Spring 2025 Edgar Fellows Course Offerings
S/HONR 203: Honors Seminar in the Social Sciences: The Musical
Professor Steven Kirsh (Psychology Department)
Course Description
Students will evaluate Broadway, television, and movie musicals using contemporary social science theory and research. The course will focus on: 1) the identification of psychological, sociological, and anthropological concepts depicted in musicals; and 2) the accuracy of those portrayals. For each class period, students will evaluate a social science article and a paired musical.
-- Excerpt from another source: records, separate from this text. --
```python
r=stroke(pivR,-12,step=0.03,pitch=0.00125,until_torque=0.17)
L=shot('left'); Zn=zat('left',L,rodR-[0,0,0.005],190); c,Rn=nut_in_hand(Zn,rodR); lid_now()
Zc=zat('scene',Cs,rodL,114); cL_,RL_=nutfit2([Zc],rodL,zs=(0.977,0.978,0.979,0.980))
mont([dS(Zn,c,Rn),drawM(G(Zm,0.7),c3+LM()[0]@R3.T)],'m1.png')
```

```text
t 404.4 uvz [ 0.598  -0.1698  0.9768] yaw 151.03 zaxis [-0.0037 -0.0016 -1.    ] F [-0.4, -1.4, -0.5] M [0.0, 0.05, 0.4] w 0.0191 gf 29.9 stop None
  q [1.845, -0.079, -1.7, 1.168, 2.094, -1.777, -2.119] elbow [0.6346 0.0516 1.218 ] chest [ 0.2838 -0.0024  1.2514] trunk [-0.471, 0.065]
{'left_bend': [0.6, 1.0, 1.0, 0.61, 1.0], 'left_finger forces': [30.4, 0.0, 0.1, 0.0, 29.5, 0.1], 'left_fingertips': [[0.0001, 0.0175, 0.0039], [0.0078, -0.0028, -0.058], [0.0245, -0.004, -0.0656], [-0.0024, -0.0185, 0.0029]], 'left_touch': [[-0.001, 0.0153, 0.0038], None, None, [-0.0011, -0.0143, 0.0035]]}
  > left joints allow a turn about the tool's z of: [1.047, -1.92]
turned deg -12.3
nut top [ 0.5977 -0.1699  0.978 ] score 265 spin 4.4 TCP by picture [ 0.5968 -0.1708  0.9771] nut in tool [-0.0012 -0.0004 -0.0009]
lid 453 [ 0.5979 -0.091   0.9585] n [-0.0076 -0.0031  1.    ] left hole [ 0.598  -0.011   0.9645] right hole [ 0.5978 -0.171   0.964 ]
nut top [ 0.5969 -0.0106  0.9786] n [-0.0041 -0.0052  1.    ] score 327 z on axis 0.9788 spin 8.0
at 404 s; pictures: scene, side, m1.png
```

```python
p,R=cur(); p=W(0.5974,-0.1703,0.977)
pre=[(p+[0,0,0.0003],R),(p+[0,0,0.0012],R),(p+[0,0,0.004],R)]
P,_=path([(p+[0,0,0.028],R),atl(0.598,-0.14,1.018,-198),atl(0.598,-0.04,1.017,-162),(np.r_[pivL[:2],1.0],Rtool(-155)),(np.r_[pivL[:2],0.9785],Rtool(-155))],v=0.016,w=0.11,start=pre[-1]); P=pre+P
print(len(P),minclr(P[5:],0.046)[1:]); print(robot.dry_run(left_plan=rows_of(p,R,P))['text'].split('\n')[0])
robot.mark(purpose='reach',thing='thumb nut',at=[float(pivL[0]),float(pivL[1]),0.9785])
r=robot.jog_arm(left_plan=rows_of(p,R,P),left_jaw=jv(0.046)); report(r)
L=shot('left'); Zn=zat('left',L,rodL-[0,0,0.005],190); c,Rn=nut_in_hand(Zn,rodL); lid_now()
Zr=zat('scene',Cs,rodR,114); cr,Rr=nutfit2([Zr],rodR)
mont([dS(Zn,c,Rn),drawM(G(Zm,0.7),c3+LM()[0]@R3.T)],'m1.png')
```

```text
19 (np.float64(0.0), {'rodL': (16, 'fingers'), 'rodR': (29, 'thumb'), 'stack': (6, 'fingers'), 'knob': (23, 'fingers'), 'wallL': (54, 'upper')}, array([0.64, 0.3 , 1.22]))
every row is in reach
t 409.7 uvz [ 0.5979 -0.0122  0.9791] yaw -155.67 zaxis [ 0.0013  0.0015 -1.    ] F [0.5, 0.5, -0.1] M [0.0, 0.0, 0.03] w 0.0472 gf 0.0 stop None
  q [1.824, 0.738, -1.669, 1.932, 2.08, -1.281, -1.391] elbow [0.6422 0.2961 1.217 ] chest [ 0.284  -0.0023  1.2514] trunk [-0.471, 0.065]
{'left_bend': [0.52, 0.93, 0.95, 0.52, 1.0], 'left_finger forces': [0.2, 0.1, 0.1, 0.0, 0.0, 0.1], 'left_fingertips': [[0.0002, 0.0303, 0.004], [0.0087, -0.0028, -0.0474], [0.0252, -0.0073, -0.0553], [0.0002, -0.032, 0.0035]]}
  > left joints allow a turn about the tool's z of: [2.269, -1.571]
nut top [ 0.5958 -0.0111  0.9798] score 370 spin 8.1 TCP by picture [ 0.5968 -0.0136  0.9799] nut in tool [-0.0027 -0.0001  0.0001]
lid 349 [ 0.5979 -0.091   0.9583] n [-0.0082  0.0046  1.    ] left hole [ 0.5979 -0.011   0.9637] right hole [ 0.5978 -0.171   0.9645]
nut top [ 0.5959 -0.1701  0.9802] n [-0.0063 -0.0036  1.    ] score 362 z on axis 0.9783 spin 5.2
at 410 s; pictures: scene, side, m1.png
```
F/CAI/DEI/HONR 204: Honors Seminar in the Fine Arts: Psyche, Mental Illness and Musical Creativity
Professor Beata Golec (Music Department)
This offering will discusses the influence of psychiatric disorders on the musical creativity of composers throughout history. Topics will include a survey of the influence of depression, bipolar disorder, and obsessive-compulsive manic disorders on the composer’s personality, and how these characteristics became inherent in the compositional process and final product. We will evaluate composers’ creativity, their impulses to flout established rules of harmony and structure, and reasons for their being considered ahead of their times. Exemplar creative work of several major composers will provide a phenomenological perspective and will allow us to consider aesthetic experiences.
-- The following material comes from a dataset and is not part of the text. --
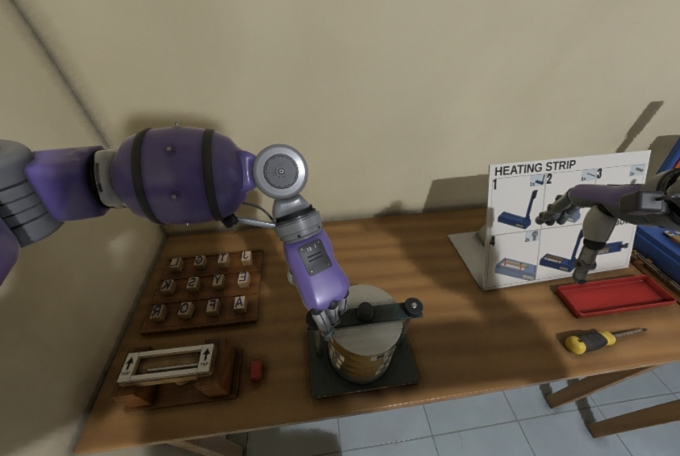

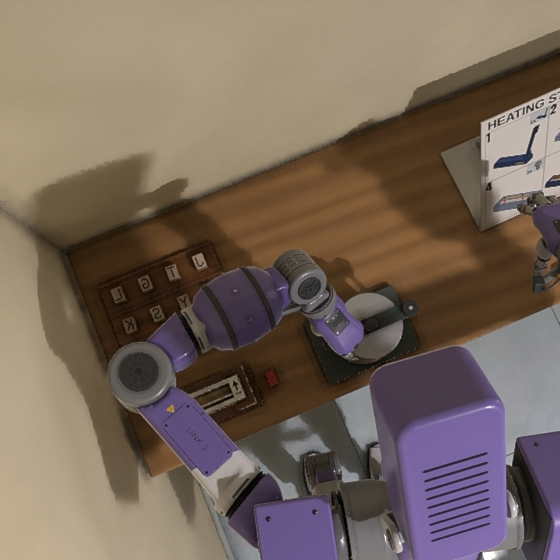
*This course satisfies both the Creativity and Innovation (CAI) credit and Diversity, Equity, and Inclusion (DEI) GLOBE attribute credit.
DEI/WCV/HONR 207: Honors Seminar in Diversity, Difference, and Pluralism: (Mis)Representations of Native American Identities
Professor Jonathan Auyer (Philosophy Department)
When you think about representations of Native Americans, what comes to mind? Do these representations accurately portray the identities of Native peoples or do they contain (and perpetuate) harmful stereotypes? This course includes two aims: it will look at the many ways that Native Americans and Indigenous peoples have been represented across in a range of media (by having students view and read fiction and nonfiction media representations of Native Americans); it will also investigate the impact of those (mis)representations on Native American and Indigenous identities (by having students read both non-scholarly and scholarly texts (in philosophy and Native American studies) addressing the harmful portrayals of Native American stereotypes as well as the structures and systems that perpetuate them.
*This course satisfies both the World Cultures and Values (WCV) credit and Diversity, Equity, and Inclusion (DEI) GLOBE attribute credit.
Please note: the Edgar Fellows Program will sunset in 2027 and is no longer accepting new students. SUNY Geneseo offers all students a distinctive honors college learning experience.